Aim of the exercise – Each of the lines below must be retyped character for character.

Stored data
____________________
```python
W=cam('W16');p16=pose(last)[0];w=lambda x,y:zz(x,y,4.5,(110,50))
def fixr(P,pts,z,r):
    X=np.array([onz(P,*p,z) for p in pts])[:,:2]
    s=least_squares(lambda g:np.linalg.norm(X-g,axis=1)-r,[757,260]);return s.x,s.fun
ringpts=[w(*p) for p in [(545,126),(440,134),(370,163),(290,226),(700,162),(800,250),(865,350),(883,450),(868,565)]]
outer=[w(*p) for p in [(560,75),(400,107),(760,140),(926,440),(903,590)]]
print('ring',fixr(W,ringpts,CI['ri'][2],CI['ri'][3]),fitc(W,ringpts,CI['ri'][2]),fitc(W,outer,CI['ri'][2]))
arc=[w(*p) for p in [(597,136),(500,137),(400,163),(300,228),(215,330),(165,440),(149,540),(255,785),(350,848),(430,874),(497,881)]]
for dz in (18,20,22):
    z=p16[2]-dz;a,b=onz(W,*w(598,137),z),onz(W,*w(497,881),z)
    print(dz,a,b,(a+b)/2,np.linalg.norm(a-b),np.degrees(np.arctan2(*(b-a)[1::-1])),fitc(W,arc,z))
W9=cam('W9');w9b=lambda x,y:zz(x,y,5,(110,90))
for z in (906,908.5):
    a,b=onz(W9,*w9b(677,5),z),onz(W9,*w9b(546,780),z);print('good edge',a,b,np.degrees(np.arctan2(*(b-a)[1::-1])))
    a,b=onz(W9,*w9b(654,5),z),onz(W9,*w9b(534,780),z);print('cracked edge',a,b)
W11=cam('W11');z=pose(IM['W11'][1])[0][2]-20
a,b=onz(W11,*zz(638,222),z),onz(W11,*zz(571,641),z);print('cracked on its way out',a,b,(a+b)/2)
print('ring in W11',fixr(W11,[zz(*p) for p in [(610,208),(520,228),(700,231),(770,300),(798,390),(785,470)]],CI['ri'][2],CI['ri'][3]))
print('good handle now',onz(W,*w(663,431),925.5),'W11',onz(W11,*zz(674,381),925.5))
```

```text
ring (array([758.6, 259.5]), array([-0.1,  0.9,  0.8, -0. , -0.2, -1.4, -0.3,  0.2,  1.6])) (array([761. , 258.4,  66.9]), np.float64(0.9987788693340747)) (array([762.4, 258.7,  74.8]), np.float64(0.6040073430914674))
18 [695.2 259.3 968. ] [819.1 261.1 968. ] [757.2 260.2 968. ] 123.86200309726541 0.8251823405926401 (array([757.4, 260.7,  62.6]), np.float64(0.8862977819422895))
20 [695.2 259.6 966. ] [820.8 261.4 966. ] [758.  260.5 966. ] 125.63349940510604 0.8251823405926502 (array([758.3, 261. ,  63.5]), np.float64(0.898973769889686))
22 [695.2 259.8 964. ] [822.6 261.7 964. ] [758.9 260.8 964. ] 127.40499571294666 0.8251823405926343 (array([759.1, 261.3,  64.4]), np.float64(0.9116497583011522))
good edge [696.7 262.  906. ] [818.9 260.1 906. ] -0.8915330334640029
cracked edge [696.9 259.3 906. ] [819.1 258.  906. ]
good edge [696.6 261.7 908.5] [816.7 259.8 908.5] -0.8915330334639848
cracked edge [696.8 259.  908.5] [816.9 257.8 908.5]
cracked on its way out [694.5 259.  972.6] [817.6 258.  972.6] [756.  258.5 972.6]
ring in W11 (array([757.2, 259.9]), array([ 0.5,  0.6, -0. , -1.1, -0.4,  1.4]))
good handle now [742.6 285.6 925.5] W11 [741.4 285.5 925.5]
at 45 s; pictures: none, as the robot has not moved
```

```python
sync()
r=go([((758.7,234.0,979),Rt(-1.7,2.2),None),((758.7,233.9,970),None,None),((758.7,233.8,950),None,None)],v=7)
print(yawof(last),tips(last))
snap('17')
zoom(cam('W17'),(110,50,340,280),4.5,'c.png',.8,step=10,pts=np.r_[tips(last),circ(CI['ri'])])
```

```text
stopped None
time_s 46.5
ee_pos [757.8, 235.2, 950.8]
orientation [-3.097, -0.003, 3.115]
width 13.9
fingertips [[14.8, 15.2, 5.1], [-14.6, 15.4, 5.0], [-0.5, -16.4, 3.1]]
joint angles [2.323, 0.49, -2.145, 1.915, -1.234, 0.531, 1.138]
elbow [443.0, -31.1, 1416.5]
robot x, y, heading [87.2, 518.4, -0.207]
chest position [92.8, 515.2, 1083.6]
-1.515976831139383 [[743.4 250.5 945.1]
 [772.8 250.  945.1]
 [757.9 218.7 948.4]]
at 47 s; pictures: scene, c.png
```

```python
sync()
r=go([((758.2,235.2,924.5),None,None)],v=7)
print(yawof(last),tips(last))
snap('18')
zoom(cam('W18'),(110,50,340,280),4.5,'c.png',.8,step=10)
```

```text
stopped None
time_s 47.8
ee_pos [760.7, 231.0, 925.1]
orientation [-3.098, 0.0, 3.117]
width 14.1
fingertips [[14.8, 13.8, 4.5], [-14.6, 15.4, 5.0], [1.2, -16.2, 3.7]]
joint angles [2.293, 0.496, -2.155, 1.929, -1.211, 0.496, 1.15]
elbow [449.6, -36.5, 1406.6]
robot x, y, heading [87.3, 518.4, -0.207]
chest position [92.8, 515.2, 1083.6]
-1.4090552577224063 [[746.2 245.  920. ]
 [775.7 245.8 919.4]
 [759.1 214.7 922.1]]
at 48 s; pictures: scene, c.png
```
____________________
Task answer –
```python
W=cam('W16');p16=pose(last)[0];w=lambda x,y:zz(x,y,4.5,(110,50))
def fixr(P,pts,z,r):
    X=np.array([onz(P,*p,z) for p in pts])[:,:2]
    s=least_squares(lambda g:np.linalg.norm(X-g,axis=1)-r,[757,260]);return s.x,s.fun
ringpts=[w(*p) for p in [(545,126),(440,134),(370,163),(290,226),(700,162),(800,250),(865,350),(883,450),(868,565)]]
outer=[w(*p) for p in [(560,75),(400,107),(760,140),(926,440),(903,590)]]
print('ring',fixr(W,ringpts,CI['ri'][2],CI['ri'][3]),fitc(W,ringpts,CI['ri'][2]),fitc(W,outer,CI['ri'][2]))
arc=[w(*p) for p in [(597,136),(500,137),(400,163),(300,228),(215,330),(165,440),(149,540),(255,785),(350,848),(430,874),(497,881)]]
for dz in (18,20,22):
    z=p16[2]-dz;a,b=onz(W,*w(598,137),z),onz(W,*w(497,881),z)
    print(dz,a,b,(a+b)/2,np.linalg.norm(a-b),np.degrees(np.arctan2(*(b-a)[1::-1])),fitc(W,arc,z))
W9=cam('W9');w9b=lambda x,y:zz(x,y,5,(110,90))
for z in (906,908.5):
    a,b=onz(W9,*w9b(677,5),z),onz(W9,*w9b(546,780),z);print('good edge',a,b,np.degrees(np.arctan2(*(b-a)[1::-1])))
    a,b=onz(W9,*w9b(654,5),z),onz(W9,*w9b(534,780),z);print('cracked edge',a,b)
W11=cam('W11');z=pose(IM['W11'][1])[0][2]-20
a,b=onz(W11,*zz(638,222),z),onz(W11,*zz(571,641),z);print('cracked on its way out',a,b,(a+b)/2)
print('ring in W11',fixr(W11,[zz(*p) for p in [(610,208),(520,228),(700,231),(770,300),(798,390),(785,470)]],CI['ri'][2],CI['ri'][3]))
print('good handle now',onz(W,*w(663,431),925.5),'W11',onz(W11,*zz(674,381),925.5))
```

```text
ring (array([758.6, 259.5]), array([-0.1,  0.9,  0.8, -0. , -0.2, -1.4, -0.3,  0.2,  1.6])) (array([761. , 258.4,  66.9]), np.float64(0.9987788693340747)) (array([762.4, 258.7,  74.8]), np.float64(0.6040073430914674))
18 [695.2 259.3 968. ] [819.1 261.1 968. ] [757.2 260.2 968. ] 123.86200309726541 0.8251823405926401 (array([757.4, 260.7,  62.6]), np.float64(0.8862977819422895))
20 [695.2 259.6 966. ] [820.8 261.4 966. ] [758.  260.5 966. ] 125.63349940510604 0.8251823405926502 (array([758.3, 261. ,  63.5]), np.float64(0.898973769889686))
22 [695.2 259.8 964. ] [822.6 261.7 964. ] [758.9 260.8 964. ] 127.40499571294666 0.8251823405926343 (array([759.1, 261.3,  64.4]), np.float64(0.9116497583011522))
good edge [696.7 262.  906. ] [818.9 260.1 906. ] -0.8915330334640029
cracked edge [696.9 259.3 906. ] [819.1 258.  906. ]
good edge [696.6 261.7 908.5] [816.7 259.8 908.5] -0.8915330334639848
cracked edge [696.8 259.  908.5] [816.9 257.8 908.5]
cracked on its way out [694.5 259.  972.6] [817.6 258.  972.6] [756.  258.5 972.6]
ring in W11 (array([757.2, 259.9]), array([ 0.5,  0.6, -0. , -1.1, -0.4,  1.4]))
good handle now [742.6 285.6 925.5] W11 [741.4 285.5 925.5]
at 45 s; pictures: none, as the robot has not moved
```

```python
sync()
r=go([((758.7,234.0,979),Rt(-1.7,2.2),None),((758.7,233.9,970),None,None),((758.7,233.8,950),None,None)],v=7)
print(yawof(last),tips(last))
snap('17')
zoom(cam('W17'),(110,50,340,280),4.5,'c.png',.8,step=10,pts=np.r_[tips(last),circ(CI['ri'])])
```

```text
stopped None
time_s 46.5
ee_pos [757.8, 235.2, 950.8]
orientation [-3.097, -0.003, 3.115]
width 13.9
fingertips [[14.8, 15.2, 5.1], [-14.6, 15.4, 5.0], [-0.5, -16.4, 3.1]]
joint angles [2.323, 0.49, -2.145, 1.915, -1.234, 0.531, 1.138]
elbow [443.0, -31.1, 1416.5]
robot x, y, heading [87.2, 518.4, -0.207]
chest position [92.8, 515.2, 1083.6]
-1.515976831139383 [[743.4 250.5 945.1]
 [772.8 250.  945.1]
 [757.9 218.7 948.4]]
at 47 s; pictures: scene, c.png
```

```python
sync()
r=go([((758.2,235.2,924.5),None,None)],v=7)
print(yawof(last),tips(last))
snap('18')
zoom(cam('W18'),(110,50,340,280),4.5,'c.png',.8,step=10)
```

```text
stopped None
time_s 47.8
ee_pos [760.7, 231.0, 925.1]
orientation [-3.098, 0.0, 3.117]
width 14.1
fingertips [[14.8, 13.8, 4.5], [-14.6, 15.4, 5.0], [1.2, -16.2, 3.7]]
joint angles [2.293, 0.496, -2.155, 1.929, -1.211, 0.496, 1.15]
elbow [449.6, -36.5, 1406.6]
robot x, y, heading [87.3, 518.4, -0.207]
chest position [92.8, 515.2, 1083.6]
-1.4090552577224063 [[746.2 245.  920. ]
 [775.7 245.8 919.4]
 [759.1 214.7 922.1]]
at 48 s; pictures: scene, c.png
```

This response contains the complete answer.